Example 7.17

EXAMPLE 7.17 Planning a New Smart Shopping Cart Study

smrtcrt

As part of Example 7.10 (pages 381–382), we calculated a 95% confidence interval for the mean difference in spending when shopping with and without real-time feedback. The 95% margin of error was roughly $2.70. Suppose that a new study is being planned and the desired margin of error is $1.50. How many shoppers per group do we need?

The sample standard deviations in Example 7.10 were $6.59 and $6.85. To be a bit conservative, we’ll guess that the two population standard deviations are both $7.00. To compute an initial $n$ , we replace $t^{*}$ with $z^{*}$ . This results in

$n = {(\frac{\sqrt{2} z^{*} s^{*}}{m})}^{2} = {[\frac{\sqrt{2} (1.96) (7)}{1.5}]}^{2} = 167.3$

We round up to get $n = 168$ . The following table summarizes the margin of error for this and some larger values of $n$ .

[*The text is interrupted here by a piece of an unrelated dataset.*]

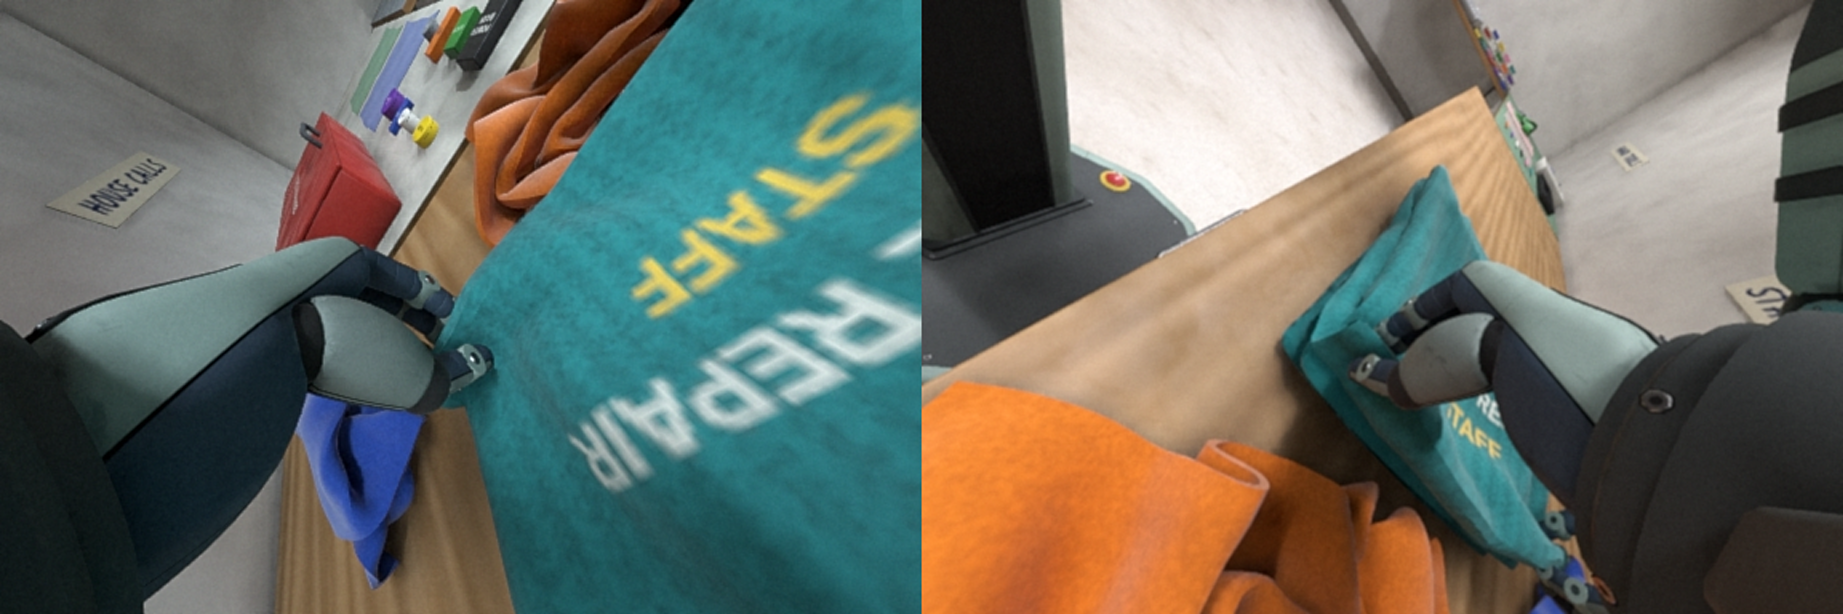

$n$	$t * s * \sqrt{2 / n}$
168	1.502
169	1.498
170	1.493

The requirement is first satisfied when $n = 169$ . In SAS, we’d perform these calculations using the command

proc power;

twosamplemeans CI=diff stddev=7 halfwidth=1.5

probwidth=0.50 npergroup=.;

run;

Page 402

This sample size is almost 3.5 times the sample size used in Example 7.10. The researcher may not be able to recruit this large a sample. If so, we should consider a larger desired margin of error.